Лела нашла на дороге брошенный кем-то недоеденный початок кукурузы и съела его весь, с зернами и со стержнем. Она научилась отличать съедобных муравьев от ядовитых, подбирала их в ладонь и ела. На сердце у нее было тяжело, ее мутило от голода, ноги дрожали.
Так она брела еще день, еще два… Как во сне, шла она мимо большого пруда, зеленой ограды какого-то сада. Лела не знала, что это уже окрестности Калькутты.
У зеленой ограды она остановилась. Сад был прекрасен: прозрачный бассейн, цветы, зеленая листва платанов. Большой белый дом прятался в тени деревьев. На скамье у ограды сидел мальчик, — нарядный, в белой куртке с атласным синим воротником. Но то, что мальчик держал в руках, было прекраснее и сада, и цветов, и фонтанов. Лела впилась глазами в руку мальчика. Он ел сандвич: большой кусок холодного мяса между двумя пухлыми ломтями хлеба.
— Дай! — сказала Лела. Она забыла наставление кансамаха.
Мальчик обернулся и вскрикнул от испуга. Он увидел глаза Лелы.
— Бери! — сказал мальчик.
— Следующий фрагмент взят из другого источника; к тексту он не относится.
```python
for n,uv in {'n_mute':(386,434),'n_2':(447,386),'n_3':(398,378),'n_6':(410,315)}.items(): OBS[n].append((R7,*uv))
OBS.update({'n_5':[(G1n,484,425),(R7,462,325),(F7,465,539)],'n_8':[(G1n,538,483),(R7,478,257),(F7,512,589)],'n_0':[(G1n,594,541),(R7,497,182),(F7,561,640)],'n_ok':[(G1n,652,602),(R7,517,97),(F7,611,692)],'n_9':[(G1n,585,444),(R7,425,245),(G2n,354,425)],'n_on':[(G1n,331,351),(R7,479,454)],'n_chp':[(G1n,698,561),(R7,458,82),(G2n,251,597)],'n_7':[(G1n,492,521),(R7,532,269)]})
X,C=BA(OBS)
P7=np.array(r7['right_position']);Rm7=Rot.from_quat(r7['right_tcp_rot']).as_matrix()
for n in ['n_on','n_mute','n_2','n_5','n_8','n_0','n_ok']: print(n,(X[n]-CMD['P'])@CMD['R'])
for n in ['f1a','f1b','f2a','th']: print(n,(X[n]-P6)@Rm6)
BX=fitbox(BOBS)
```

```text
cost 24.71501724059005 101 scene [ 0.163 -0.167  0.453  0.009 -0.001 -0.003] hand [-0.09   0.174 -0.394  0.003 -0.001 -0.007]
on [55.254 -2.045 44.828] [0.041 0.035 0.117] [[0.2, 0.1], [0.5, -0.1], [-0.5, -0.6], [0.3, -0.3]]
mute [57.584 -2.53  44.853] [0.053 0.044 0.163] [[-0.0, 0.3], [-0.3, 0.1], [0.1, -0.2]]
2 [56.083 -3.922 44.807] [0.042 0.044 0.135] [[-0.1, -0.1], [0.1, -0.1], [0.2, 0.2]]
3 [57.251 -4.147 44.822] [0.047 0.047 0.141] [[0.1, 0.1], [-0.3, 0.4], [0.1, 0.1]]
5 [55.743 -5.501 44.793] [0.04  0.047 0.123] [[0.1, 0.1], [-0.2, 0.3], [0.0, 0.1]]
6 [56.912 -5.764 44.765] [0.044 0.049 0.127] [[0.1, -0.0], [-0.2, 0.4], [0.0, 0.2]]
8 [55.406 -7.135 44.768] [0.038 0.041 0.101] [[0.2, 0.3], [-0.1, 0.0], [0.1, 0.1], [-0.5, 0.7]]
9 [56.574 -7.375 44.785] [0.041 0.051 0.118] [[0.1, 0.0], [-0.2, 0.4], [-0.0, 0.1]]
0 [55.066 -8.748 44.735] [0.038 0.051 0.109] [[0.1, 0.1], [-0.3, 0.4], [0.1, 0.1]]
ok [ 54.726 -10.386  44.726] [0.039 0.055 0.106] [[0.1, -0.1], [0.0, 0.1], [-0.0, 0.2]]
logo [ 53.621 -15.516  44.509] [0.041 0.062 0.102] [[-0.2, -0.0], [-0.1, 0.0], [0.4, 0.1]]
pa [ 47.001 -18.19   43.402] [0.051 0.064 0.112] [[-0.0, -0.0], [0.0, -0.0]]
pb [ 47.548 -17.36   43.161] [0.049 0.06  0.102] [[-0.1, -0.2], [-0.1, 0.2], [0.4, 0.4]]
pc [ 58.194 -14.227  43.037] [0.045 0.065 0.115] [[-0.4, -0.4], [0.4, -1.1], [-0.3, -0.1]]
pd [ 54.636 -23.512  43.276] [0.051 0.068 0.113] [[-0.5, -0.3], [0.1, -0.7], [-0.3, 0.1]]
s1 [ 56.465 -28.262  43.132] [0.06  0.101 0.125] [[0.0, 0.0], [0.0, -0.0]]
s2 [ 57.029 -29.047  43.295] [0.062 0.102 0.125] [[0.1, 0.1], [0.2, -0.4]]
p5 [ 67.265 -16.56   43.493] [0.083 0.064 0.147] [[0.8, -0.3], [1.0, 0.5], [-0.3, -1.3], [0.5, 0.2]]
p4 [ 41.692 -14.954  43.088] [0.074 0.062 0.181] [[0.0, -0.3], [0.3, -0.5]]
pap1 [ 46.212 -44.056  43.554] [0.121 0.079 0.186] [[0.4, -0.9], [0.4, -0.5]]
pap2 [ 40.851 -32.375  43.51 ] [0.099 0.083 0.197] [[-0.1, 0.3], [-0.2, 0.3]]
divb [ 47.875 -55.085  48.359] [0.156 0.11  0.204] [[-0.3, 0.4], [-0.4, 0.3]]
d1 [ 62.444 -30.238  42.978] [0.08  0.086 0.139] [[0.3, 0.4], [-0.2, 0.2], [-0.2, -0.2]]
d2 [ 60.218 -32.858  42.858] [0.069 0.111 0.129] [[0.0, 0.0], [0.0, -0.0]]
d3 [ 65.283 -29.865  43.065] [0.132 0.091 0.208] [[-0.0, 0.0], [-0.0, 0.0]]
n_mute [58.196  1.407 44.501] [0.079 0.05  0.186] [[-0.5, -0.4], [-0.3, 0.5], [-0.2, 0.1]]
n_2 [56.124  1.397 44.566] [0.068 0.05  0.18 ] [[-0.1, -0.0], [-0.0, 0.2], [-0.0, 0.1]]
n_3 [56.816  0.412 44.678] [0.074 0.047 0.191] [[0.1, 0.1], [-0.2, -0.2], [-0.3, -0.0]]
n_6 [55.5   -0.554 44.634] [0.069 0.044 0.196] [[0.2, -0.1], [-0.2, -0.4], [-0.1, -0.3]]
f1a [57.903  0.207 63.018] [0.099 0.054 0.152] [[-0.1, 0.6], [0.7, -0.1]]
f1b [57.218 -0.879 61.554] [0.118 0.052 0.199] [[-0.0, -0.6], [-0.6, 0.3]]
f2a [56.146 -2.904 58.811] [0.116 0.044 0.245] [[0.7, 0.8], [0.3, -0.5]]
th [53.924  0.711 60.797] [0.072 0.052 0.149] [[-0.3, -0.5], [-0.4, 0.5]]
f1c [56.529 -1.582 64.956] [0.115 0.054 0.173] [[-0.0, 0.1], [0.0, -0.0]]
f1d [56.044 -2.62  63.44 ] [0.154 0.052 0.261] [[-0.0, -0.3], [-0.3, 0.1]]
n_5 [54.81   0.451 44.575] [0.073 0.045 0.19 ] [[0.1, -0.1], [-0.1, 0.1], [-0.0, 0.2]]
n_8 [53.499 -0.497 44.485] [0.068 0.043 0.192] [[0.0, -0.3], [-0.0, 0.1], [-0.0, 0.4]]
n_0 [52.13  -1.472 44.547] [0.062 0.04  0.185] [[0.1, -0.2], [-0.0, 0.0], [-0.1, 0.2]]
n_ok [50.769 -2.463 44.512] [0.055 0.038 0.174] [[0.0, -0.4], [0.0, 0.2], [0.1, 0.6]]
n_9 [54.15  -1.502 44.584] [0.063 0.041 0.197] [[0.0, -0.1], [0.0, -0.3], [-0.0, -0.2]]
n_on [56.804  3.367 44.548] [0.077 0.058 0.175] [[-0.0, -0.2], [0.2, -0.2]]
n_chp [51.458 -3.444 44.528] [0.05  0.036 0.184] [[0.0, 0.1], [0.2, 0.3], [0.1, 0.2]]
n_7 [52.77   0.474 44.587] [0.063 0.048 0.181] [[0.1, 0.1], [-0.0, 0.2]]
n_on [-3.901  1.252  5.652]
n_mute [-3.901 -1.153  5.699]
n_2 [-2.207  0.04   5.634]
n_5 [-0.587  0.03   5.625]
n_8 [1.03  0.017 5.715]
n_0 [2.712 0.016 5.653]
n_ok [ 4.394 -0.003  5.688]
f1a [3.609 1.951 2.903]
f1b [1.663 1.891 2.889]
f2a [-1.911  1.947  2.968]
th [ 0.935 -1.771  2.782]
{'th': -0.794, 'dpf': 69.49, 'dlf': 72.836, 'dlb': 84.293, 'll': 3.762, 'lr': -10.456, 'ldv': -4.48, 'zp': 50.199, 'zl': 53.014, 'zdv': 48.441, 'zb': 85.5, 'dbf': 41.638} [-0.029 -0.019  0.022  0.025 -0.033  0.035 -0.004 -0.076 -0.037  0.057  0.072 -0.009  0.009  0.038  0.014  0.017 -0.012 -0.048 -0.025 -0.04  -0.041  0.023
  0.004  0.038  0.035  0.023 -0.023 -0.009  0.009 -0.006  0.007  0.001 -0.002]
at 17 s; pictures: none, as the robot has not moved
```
Он отдал ей и хлеб и мясо. Потом побежал в дом и вынес большой кусок пирога.
— Еще! — сказала Лела. — Я очень голодна.
Мальчик кивнул головой.
— Индусы всегда голодны, — сказал мальчик. Он принес ей еще пирога.
— Теперь уснуть, — сказала Лела.
В саду за оградой была тень. Лела перелезла через ограду, легла в тени и тотчас уснула.